Dans les zones irriguées intensives, le solaire permet d’intensifier la production sans culpabiliser. Mais est-ce une vraie transition ou juste une rustine verte ? Utiliser le soleil pour pomper encore plus d’eau dans des nappes qui s’assèchent, est-ce vraiment durable ? Ou est-ce simplement une perfusion propre à un modèle malade ?
Et puis il y a les paradoxes. On parle d’autonomie énergétique, mais les équipements sont importés, les techniciens parfois absents, et les projets portés par des entreprises peu intéressées par le long terme.
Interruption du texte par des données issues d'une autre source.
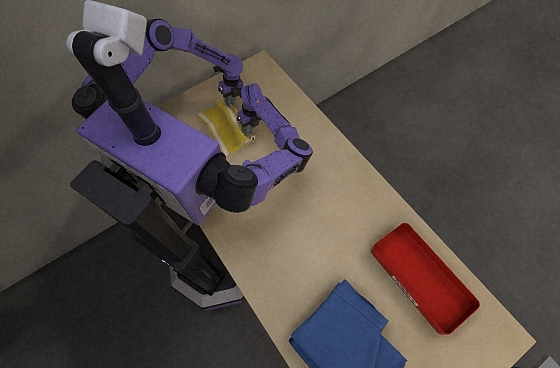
Résultat : des installations solaires en jachère, des panneaux mal orientés, et des espoirs débranchés.
Solaire pour les riches, velos pour les autres ?
À force de vanter les bienfaits du solaire, on oublie que c’est une technologie sociale avant d’être une technologie énergétique. Qui y accède ? Qui comprend comment ça marche ? Qui répare ? Qui remplace la batterie quand elle rend l’âme ? L’agriculture solaire, pour l’instant, est souvent l’apanage de ceux qui ont déjà de l’avance : grands exploitants, coopératives dynamiques, agriculteurs formés. Et les autres ? Ils regardent le panneau comme on regarde un OVNI. Le vrai défi, ce n’est pas d’installer des panneaux. C’est de mettre l’énergie dans les mains de ceux qui en manquent le plus.